Стаканом, Феликс, называют самые маленькие отсеки в автофургоне для этапирования заключённых. Он метр на метр, железная дверца, железные стены, маленькая скамья. Летом там очень жарко, зимой – холодно. В автозэке шумно. В большом отсеке ржут тюрьмаки – они даёбываются до стражи, пытаясь выяснить, вправду ли Гитлер панически боялся розеток. Стража скучает и вяло переругивается с тюрьмаками. В соседнем стакане беснуется псих. Того везли с психиатрического отделения, само собой, он был невероятно худ, а вся голова его была в гнойных ранах, которые были прикрыты маленькими ватными тампончиками – вся голова в тампончиках. В каждом тампончике помимо всего прочего жило по белочке, белочки были злые, всё время дрались между собой, внося в его бедную голову сумбур и сумятицу. Он то звал женщину по имени Рэнечка, то убеждал всех, что ему нужно в Усеж, прямо сейчас, то кричал так: «Ой, Сяргей, Сяргей, трэти день ты касяк порыш, я так скоро на коня сяду…» Кричал громко на поминальный манер и бился головой в железные стенки стакана. Хотя вообще-то он был тихим, и как все практически психи в тюрьме он был пидором. Или как все практически пидоры в тюрьме, он был психом. Это трудно объяснить – почему. Так повелось. Тюрьмаки ржали, белочки грызлись – псих бесновался, он страдал – стихотворение не хочет складываться.

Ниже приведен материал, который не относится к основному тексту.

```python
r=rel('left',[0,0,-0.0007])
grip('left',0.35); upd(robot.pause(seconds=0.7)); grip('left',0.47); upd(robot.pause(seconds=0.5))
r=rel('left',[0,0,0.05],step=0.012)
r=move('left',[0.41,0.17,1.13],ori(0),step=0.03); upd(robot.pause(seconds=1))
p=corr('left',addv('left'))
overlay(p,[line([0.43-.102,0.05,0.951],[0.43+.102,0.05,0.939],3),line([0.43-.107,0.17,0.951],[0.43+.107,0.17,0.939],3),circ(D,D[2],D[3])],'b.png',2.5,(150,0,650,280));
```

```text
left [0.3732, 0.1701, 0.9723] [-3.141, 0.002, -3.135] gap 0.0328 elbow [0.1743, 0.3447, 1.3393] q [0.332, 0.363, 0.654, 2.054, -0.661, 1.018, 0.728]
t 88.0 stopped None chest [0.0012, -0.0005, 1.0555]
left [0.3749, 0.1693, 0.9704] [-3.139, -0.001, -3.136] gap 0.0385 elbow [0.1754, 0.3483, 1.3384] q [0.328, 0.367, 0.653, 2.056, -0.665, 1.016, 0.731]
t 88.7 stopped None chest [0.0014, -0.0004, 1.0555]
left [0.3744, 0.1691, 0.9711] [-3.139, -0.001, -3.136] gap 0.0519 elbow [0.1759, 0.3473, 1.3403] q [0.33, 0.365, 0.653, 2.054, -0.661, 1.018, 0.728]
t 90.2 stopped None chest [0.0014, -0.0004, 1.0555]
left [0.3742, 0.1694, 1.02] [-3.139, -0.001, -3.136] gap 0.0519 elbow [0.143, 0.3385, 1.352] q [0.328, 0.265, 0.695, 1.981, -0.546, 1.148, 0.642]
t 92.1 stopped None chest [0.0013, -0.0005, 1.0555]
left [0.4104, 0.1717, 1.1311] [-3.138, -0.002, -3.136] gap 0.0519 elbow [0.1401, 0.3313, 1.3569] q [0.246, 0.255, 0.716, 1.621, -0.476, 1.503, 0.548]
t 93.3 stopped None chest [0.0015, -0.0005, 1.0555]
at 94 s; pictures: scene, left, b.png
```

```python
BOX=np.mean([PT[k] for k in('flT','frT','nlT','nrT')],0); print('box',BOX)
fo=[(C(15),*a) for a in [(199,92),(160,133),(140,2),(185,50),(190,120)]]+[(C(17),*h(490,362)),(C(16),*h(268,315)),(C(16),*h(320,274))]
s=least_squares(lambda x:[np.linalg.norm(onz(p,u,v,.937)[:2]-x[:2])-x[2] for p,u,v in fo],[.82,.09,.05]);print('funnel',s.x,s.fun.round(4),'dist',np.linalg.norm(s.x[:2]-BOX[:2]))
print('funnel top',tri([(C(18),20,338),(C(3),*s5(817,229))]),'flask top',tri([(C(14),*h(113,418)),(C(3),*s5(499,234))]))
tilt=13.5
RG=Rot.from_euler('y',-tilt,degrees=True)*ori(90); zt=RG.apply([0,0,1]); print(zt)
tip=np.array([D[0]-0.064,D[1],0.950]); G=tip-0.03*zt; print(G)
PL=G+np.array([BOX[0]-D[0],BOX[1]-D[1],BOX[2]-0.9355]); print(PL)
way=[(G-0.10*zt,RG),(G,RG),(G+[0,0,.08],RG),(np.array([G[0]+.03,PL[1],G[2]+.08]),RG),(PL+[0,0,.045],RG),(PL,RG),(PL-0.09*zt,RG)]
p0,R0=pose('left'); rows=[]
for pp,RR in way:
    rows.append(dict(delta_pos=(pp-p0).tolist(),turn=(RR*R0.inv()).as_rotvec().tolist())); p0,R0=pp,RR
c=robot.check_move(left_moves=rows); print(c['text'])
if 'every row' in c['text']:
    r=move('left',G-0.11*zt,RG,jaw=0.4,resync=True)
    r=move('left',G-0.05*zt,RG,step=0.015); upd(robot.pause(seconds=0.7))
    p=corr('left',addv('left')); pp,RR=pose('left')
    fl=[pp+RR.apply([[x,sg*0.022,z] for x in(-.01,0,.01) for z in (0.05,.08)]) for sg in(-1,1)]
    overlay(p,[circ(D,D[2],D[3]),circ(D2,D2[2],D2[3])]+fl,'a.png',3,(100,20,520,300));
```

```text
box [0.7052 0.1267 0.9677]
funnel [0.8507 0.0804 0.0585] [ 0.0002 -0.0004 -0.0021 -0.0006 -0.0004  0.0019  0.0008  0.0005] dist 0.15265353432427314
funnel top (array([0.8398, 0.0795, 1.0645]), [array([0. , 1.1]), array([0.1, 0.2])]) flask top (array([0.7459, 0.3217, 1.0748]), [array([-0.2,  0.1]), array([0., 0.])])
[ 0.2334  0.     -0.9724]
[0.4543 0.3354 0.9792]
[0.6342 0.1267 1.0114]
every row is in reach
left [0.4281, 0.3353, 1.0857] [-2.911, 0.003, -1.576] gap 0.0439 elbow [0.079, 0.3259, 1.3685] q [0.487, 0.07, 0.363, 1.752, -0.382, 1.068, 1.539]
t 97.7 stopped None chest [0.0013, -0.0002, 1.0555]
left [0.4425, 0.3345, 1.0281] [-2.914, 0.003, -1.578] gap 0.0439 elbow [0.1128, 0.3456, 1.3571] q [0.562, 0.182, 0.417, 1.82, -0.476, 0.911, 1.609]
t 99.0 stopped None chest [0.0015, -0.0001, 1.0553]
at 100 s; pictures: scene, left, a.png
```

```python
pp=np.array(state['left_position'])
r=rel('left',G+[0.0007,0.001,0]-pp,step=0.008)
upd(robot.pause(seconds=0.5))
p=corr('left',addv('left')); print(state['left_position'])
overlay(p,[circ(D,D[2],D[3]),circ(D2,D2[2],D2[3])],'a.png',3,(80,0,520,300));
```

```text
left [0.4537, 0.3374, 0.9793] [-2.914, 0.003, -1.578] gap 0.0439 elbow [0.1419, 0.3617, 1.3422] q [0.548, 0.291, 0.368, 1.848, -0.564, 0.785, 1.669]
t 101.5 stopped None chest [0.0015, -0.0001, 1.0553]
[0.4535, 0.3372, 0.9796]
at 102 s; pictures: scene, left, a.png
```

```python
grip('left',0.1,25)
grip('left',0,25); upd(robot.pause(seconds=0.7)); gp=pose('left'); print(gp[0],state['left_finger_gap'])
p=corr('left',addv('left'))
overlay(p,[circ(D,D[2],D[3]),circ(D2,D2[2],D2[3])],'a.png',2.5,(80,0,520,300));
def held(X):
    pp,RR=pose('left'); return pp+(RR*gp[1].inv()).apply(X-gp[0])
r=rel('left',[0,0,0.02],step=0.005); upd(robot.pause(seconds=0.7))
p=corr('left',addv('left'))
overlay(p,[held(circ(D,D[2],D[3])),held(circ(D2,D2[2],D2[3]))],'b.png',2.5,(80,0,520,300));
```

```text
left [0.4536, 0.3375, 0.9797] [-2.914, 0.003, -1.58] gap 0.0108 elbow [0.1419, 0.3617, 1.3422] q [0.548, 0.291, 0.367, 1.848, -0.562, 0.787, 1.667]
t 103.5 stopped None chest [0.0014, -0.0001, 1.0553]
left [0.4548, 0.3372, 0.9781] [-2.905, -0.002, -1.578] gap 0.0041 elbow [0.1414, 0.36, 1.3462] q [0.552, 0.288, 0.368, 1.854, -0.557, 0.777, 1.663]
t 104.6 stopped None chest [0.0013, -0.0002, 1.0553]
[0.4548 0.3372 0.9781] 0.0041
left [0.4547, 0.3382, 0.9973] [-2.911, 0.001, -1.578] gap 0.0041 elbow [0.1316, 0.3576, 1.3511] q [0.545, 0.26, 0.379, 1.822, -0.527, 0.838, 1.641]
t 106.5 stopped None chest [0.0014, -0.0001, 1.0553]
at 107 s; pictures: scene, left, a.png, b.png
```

- Дальше было вот что: автозек остановился, нас пересаживают в столыпинский вагон: двойное оцепление, автоматчики, остервенелый собачий лай, крики, дурные манеры конвойных, грохот мимоидущего товарняка. Первый пошёл, быстрее, быстрее! Первым шёл тот самый псих – худой с тампончиками на голове – он замешкался на выходе, его грубо подтолкнули, он поскользнулся на обледеневших ступенях, упал и умер.

- Умер?

- Умер. Предварительно обосравшись. Раскроил свою черепушку об угол железной ступени. Оставил белочек без крова.

- Замечательная история, - глаза Феликса были темны, он смотрел, не мигая, на Геру, Гера подумал, что Феликс любит прилагательное «замечательный». Феликс спросил, почему он рассказал ему именно эту историю?

Гера ответил, что он ещё не рассказал ему всю историю.

Он продолжил.

Потом уже Гера узнал, как тот псих стал пидором. Это произошло не в тюрьме. Мальчик жил в небольшом городе, вдвоём с мамой, которая работала медсестрой. Больше всего мальчик любил сны и бывать не здесь. Он пристрастился к сонным таблеткам и продуктам бензинового распада в то время как мать его всё больше пристращивалась к дериватам этилового спирта. Так они и жили, так он рос: мама вечно пьяная, он – сонный. Как-то к маме на огонёк заглянула компания прощелыг. Мама напилась, прощелыги возымели похоть, они отымели маму и сели дальше пить; похоть не отпускала. Мама уже спала; прощелыги вошли в спальню и снова отымели маму. Увидели сонного худого паренька, постояли-подумали, потом пошли выпили ещё, и отымели и сонного паренька. Утром вместе опохмелялись, вспоминали вчерашнее веселье, ржали, пощипывали парнишку за щеку – варвары, а не прощелыги. Ушли они и всем рассказывали о вчерашней гулянке.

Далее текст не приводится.